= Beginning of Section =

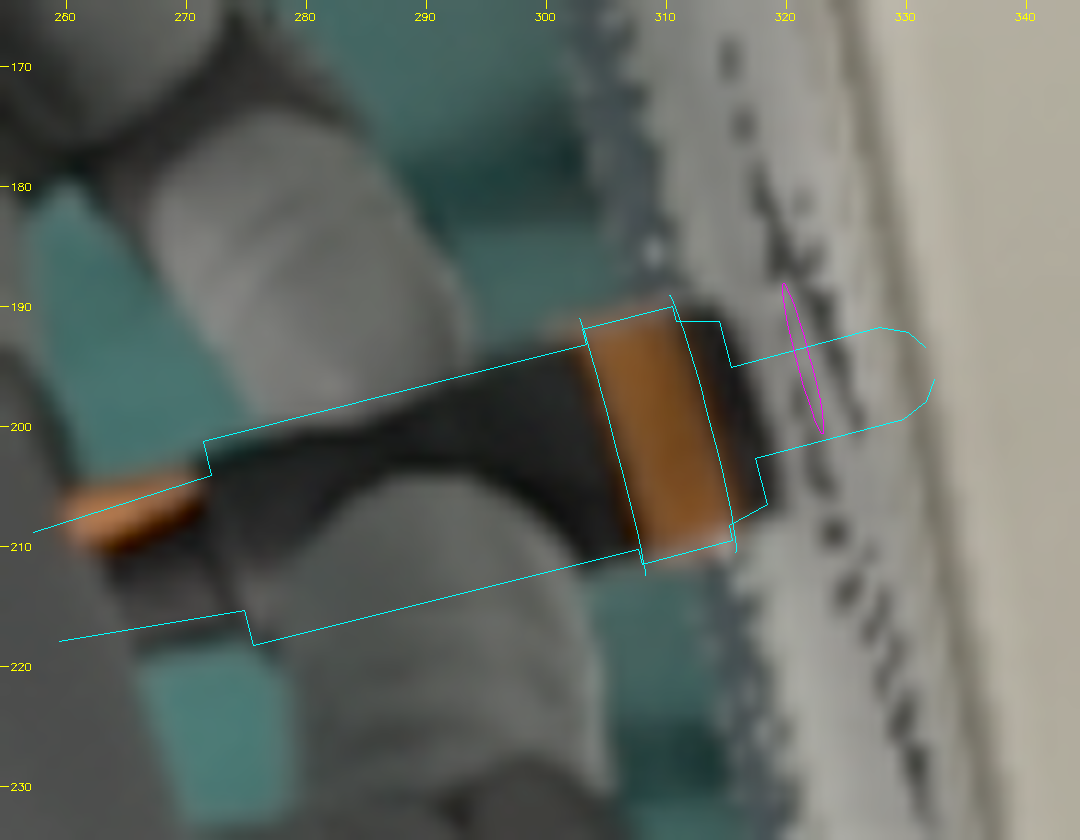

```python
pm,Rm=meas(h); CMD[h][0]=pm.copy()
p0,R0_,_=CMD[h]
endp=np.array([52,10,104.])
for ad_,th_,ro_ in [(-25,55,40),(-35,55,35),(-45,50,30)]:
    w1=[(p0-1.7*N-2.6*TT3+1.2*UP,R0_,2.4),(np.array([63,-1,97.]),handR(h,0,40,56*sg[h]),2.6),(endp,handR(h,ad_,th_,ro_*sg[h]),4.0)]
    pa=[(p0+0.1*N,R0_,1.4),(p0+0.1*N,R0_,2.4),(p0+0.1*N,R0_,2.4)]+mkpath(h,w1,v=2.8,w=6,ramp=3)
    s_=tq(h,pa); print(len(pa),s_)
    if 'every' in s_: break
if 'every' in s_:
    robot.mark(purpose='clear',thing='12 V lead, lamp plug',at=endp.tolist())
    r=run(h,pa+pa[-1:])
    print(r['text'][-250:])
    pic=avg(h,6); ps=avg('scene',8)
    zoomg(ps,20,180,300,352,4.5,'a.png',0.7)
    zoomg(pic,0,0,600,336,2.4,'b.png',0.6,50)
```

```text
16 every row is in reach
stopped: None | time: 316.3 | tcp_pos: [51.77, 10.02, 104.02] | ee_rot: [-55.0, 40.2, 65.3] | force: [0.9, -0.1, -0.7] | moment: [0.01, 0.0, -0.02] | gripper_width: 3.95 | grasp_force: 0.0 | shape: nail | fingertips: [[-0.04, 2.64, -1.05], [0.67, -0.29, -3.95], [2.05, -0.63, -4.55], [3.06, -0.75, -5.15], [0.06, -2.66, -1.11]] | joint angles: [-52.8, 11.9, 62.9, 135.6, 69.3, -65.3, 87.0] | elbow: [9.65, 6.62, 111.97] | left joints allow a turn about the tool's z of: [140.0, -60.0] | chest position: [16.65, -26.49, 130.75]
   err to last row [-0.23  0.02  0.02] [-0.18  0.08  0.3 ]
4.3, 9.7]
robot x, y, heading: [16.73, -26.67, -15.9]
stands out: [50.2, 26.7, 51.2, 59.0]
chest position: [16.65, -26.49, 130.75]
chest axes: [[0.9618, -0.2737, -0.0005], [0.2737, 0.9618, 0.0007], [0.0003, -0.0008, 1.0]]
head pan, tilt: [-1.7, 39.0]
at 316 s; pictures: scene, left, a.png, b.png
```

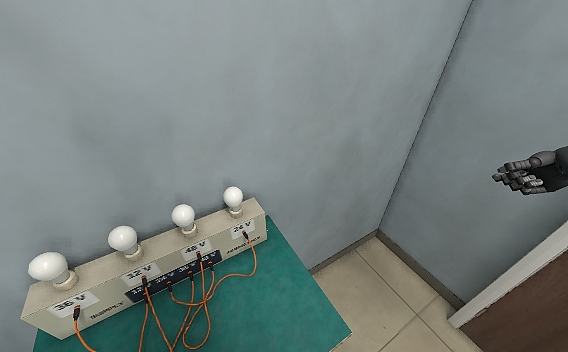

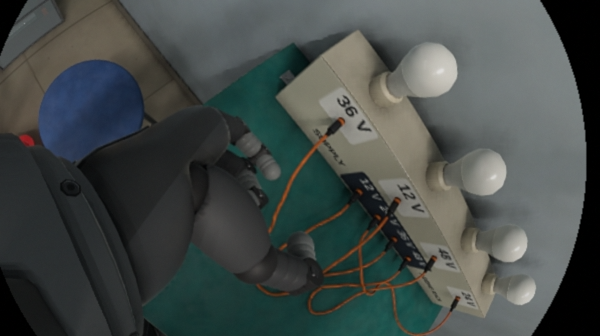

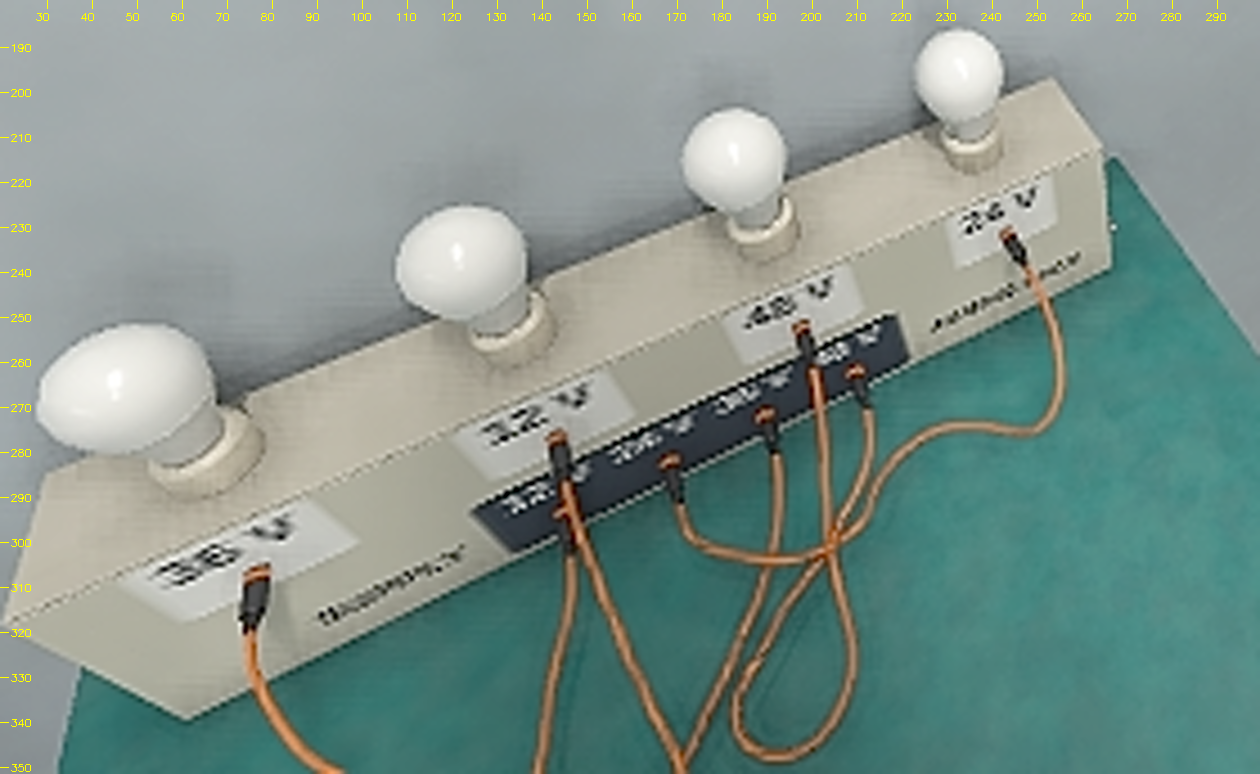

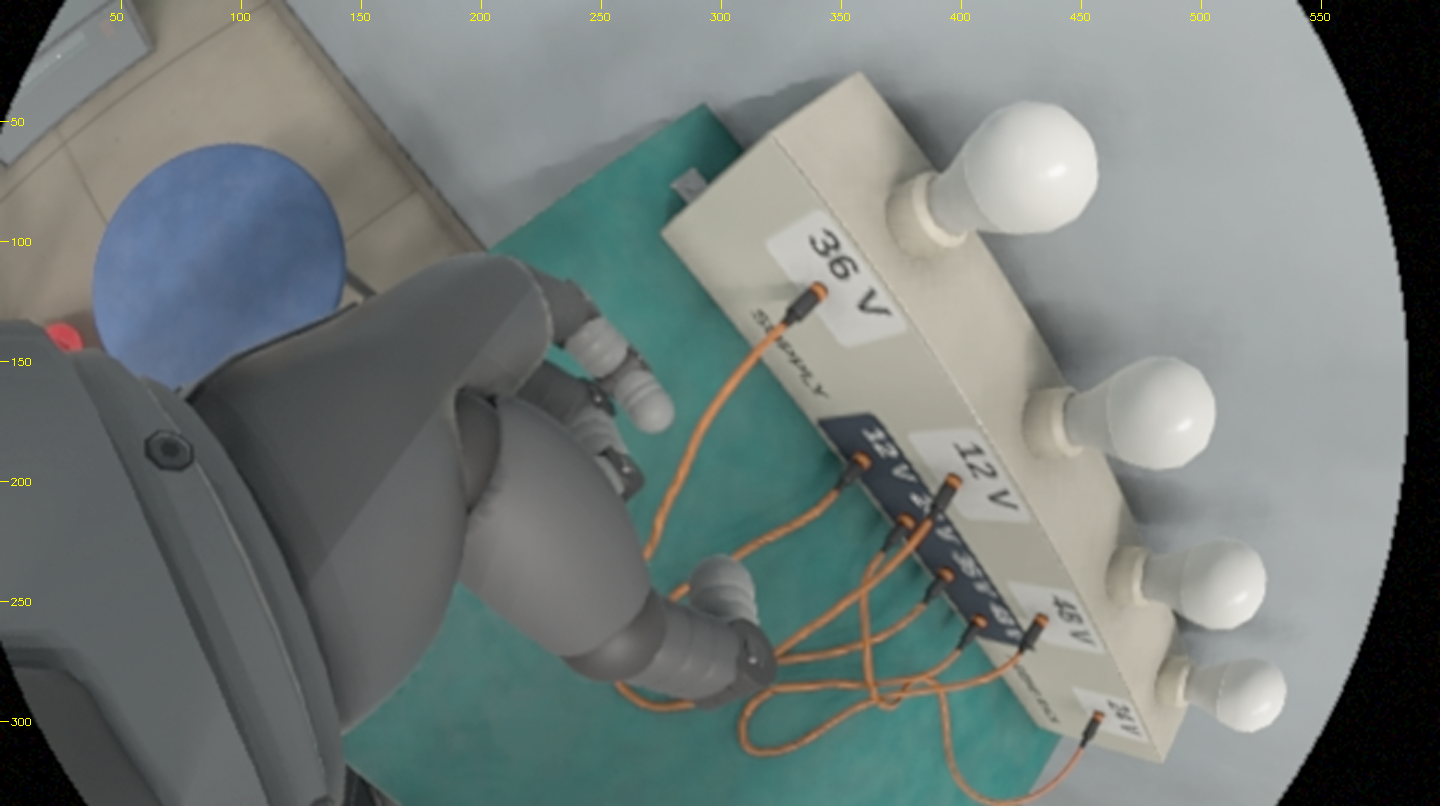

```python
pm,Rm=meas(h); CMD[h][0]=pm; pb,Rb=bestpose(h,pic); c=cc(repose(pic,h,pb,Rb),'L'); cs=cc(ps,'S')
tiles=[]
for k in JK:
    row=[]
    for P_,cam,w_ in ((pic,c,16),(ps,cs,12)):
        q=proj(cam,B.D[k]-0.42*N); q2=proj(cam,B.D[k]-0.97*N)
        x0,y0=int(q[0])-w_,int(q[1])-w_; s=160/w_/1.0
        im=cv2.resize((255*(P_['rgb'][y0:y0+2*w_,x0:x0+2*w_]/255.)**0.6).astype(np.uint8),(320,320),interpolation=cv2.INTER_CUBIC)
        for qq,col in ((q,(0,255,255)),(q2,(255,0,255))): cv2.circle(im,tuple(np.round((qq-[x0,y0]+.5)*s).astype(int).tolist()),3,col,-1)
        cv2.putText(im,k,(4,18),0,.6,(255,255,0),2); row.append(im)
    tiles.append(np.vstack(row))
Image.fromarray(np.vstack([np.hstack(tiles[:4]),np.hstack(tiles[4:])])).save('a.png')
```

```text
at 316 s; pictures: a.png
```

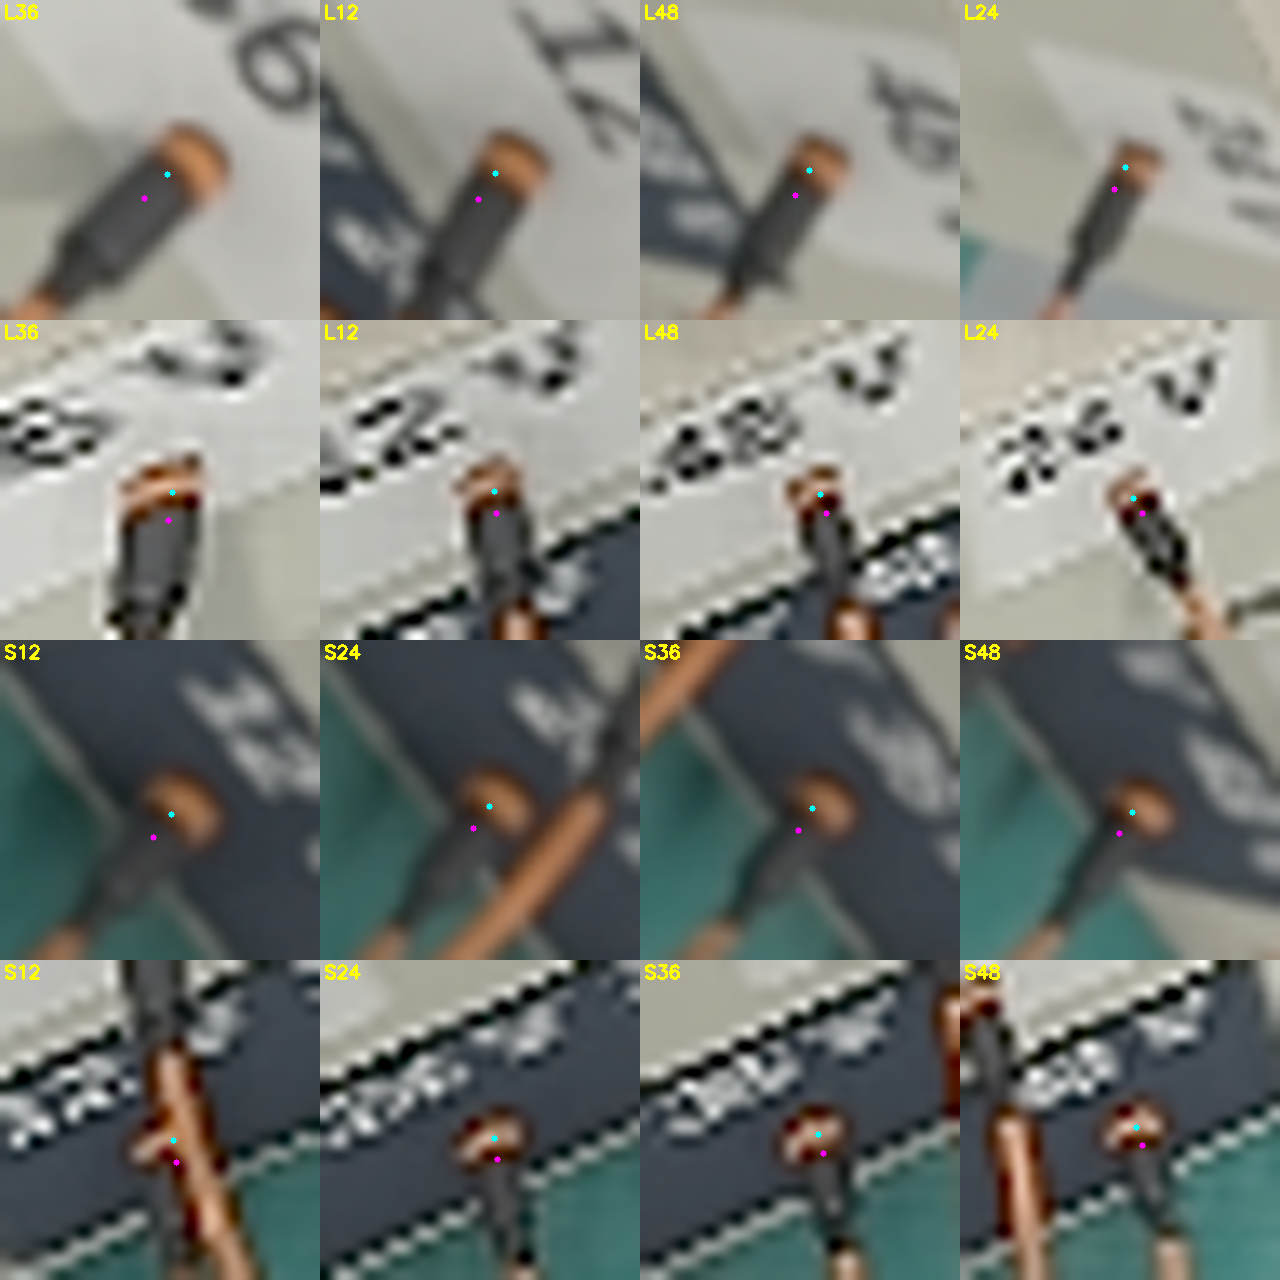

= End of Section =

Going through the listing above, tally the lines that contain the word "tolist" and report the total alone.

2